Sleeping – During the first trimester, my sleep was broken with at least one trip to the toilet each night, normally around 4 am (or more). Drinking so much water and feeling very dehydrated all the time will do that to a little bladder.
As well as waking up to go to the toilet, I have been simply waking up before dawn, with my mind racing and terrible sort of dooms day thoughts. This was particularly bad when I was taking a high dose of prednisone. I was restless and half asleep all night, thinking, panicking, and wondering if I should wake up my husband.
Anxiety – The Pred effect! Yikes. As if being pregnant is not cause enough for anxiety, and then you have to throw in PREDNISONE. There have been a lot of worried late nights about everything that could go wrong. I’ve been a little obsessed with thinking about bleeding and whether or not there is bleeding in the baby. Very worrying.
When my doctor said that it was a typical ITP Prednisone symptom, everything made sense and I was able to tell myself when I woke in the morning that I was ok (I was just on drugs!). She said it’s also common in pregnancy to have an over active mind.
Feelings / Worries – I still feel very nervous to tell people. I’m constantly worried about bleeding and the baby bleeding. I am trying to hold all the appointments in my head and make sure we do everything perfectly. It is exhausting. It feels like there are only a few other people who actually understand what we are going through at the moment.
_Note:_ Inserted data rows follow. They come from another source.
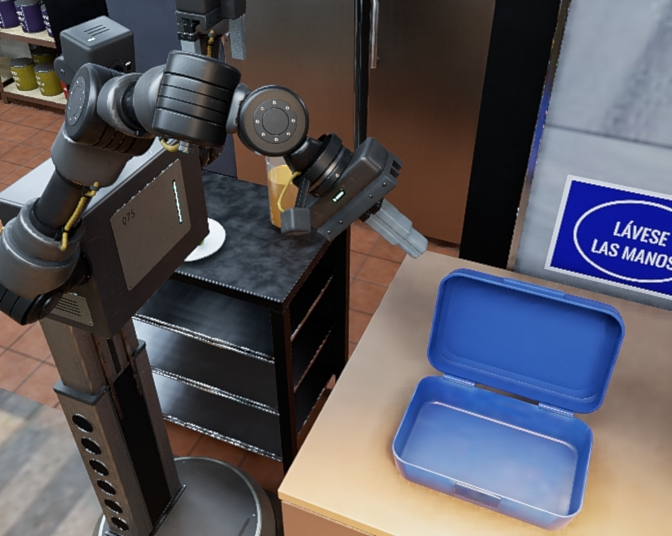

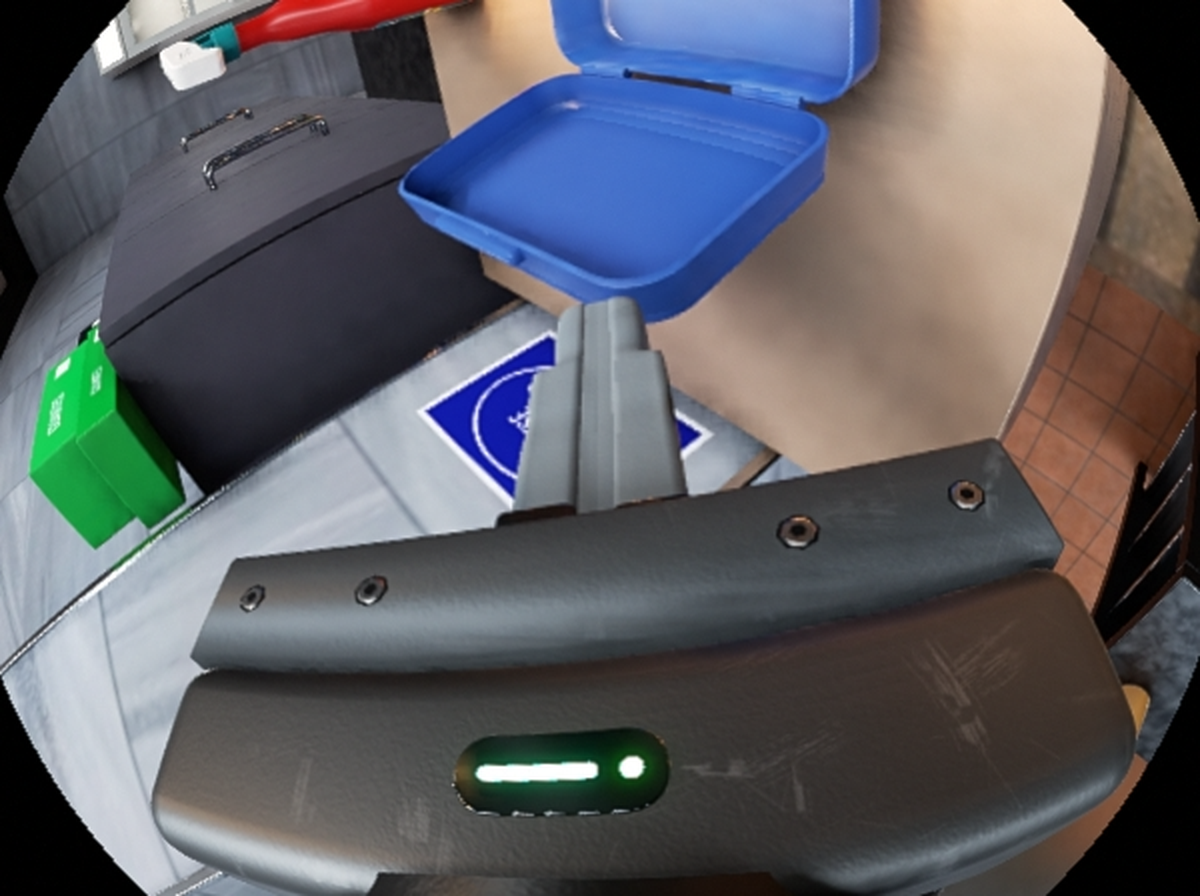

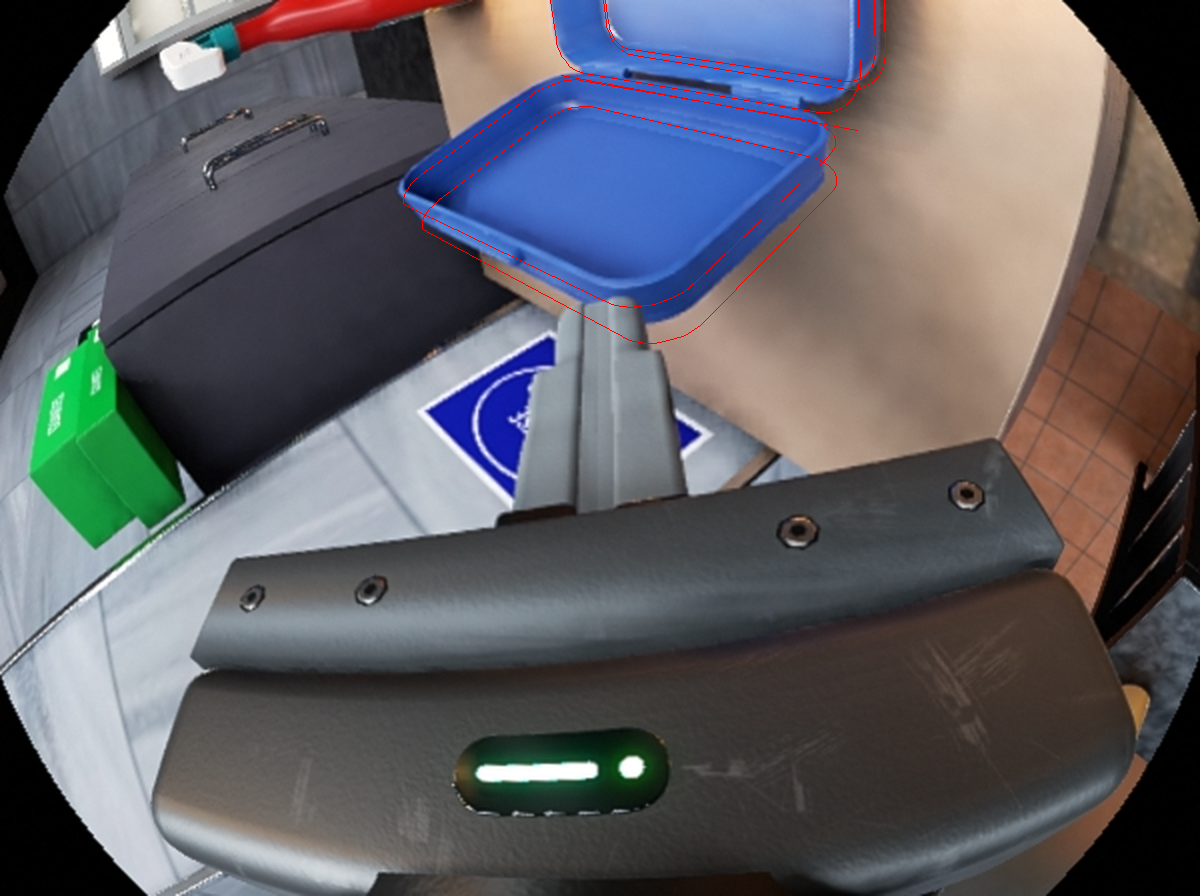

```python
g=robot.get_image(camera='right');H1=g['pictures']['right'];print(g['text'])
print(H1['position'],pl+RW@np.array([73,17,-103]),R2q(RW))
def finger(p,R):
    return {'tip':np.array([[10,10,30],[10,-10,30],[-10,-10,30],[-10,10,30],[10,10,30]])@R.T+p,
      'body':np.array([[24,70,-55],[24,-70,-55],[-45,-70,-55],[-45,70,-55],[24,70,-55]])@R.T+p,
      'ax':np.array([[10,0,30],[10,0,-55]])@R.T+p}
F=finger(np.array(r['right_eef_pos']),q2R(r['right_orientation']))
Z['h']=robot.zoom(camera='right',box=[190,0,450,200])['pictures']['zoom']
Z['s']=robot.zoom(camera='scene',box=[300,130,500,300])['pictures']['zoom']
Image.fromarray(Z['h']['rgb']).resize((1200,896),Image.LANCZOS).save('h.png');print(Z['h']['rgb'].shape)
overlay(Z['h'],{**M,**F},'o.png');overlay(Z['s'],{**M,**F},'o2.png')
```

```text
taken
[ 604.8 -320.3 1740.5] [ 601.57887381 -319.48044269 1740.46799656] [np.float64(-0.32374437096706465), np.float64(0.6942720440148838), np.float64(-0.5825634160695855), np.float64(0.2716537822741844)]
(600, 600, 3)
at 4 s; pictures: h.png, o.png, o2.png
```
I found another friend who had a high-risk birth and have loved talking to her about the strangeness of it all. The excitement everyone feels when you tell them, and how at odds that excitement is with your own thoughts.
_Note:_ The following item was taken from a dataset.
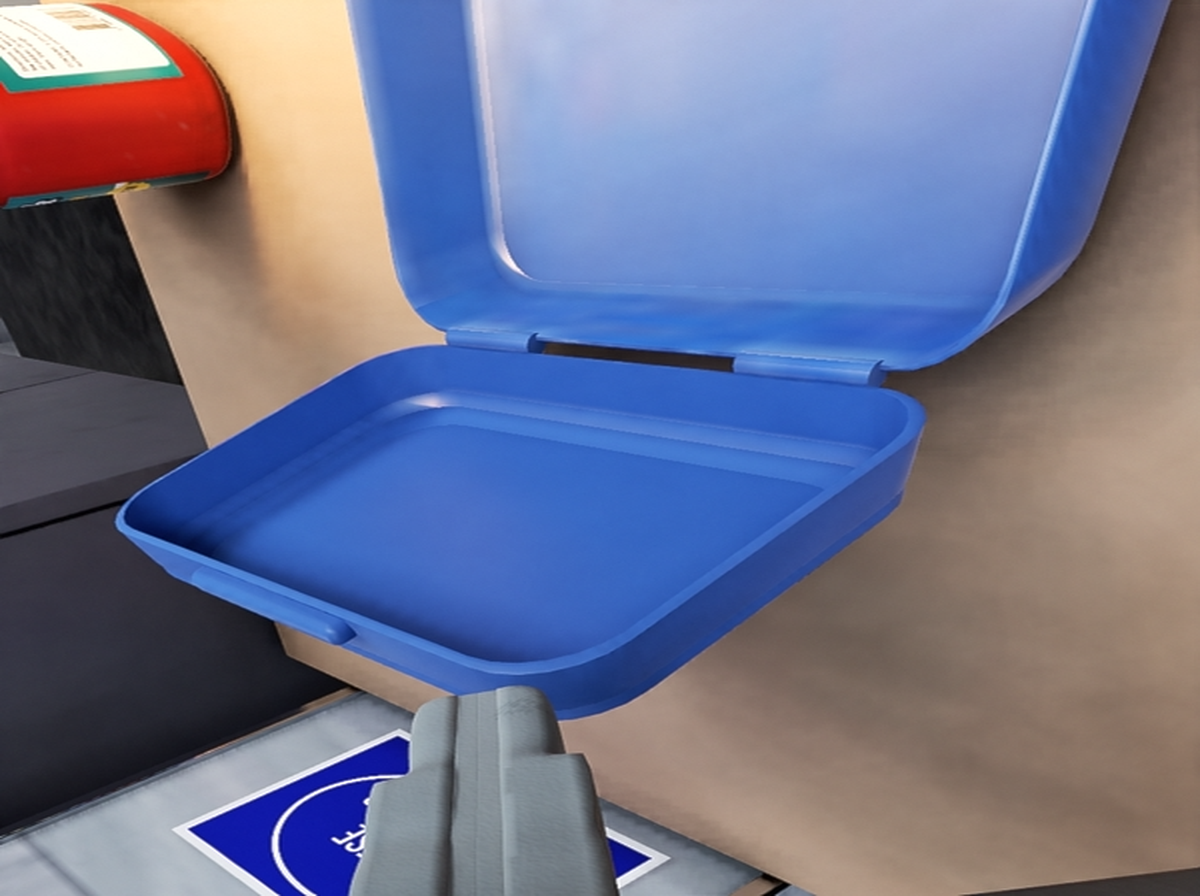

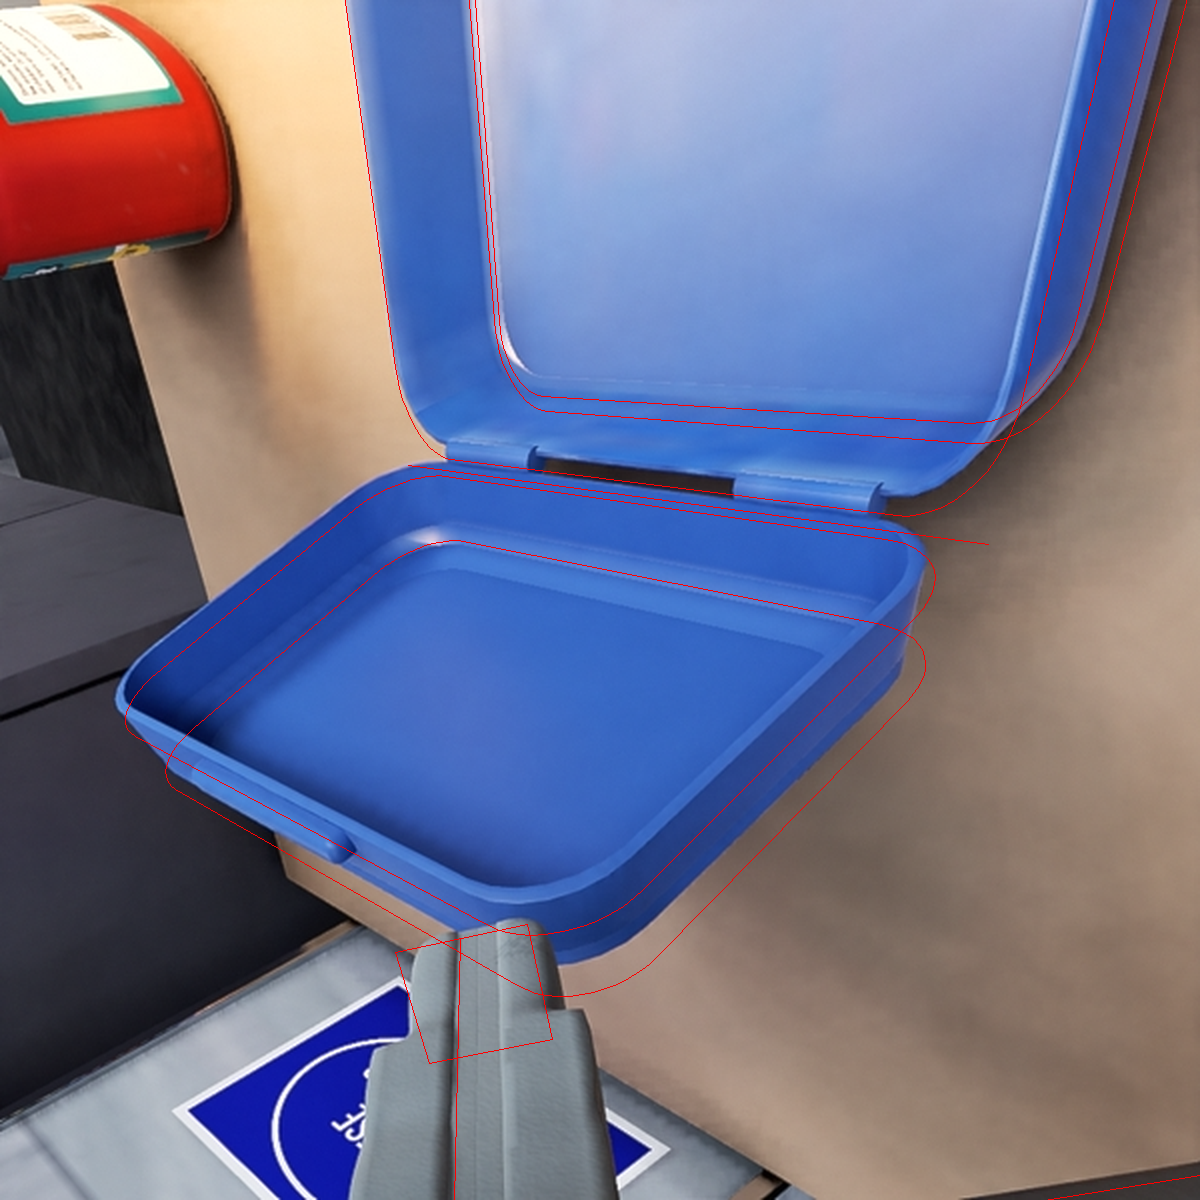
The Belly – My belly is going in and out at the moment. It has not quite settled into a little bump shape just yet. It’s not uncommon for it to be very flat in the morning and get more obvious as the day goes on. Probably just full of food really.
Exhaustion – The exhaustion has just started to lift.
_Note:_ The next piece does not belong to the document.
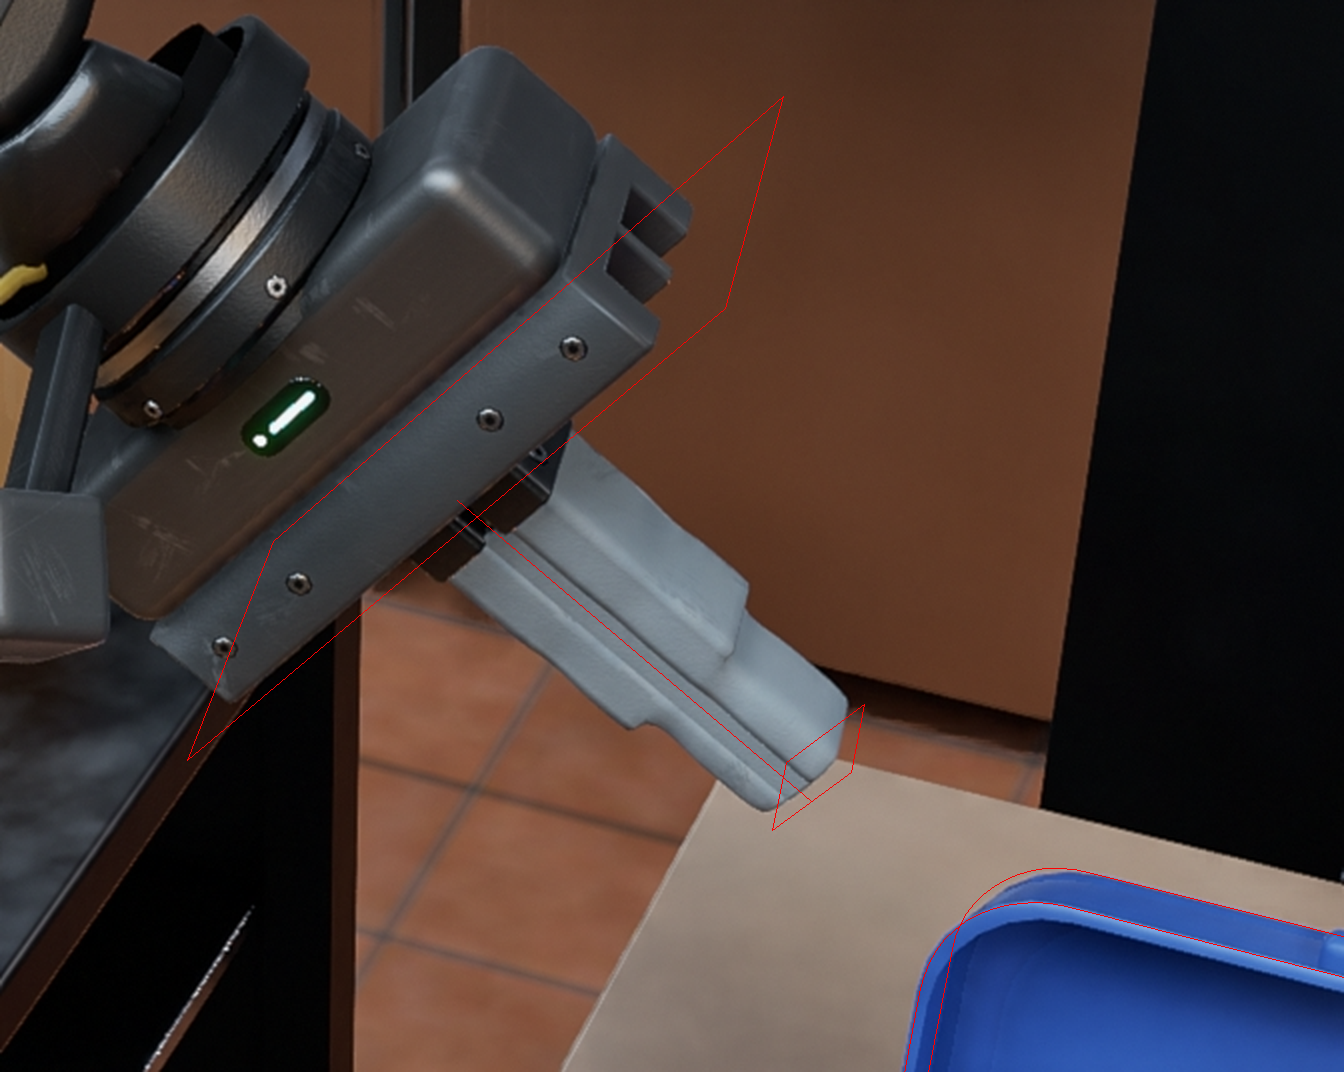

On the whole everything is going quite well. We have wonderful doctors and am getting the very best of care. Already I am in love with the midwives we have seen. I am trying really hard to remain positive, but that can be quite tiring.
I’ve stopped eating any form of red foods and beetroot after a late night trip to the toilet left me panicked that the baby had died. I’m not proud of my panic, as I write it down. But it did happen, I cried and thought I was bleeding in my bladder and that everything had gone wrong. It took a few days before the colour cleared up.
I have been worried the whole time, and I’m sure that won’t go away. I am trying to take long walks every day and enjoy each day as it comes. I’m learning as I go.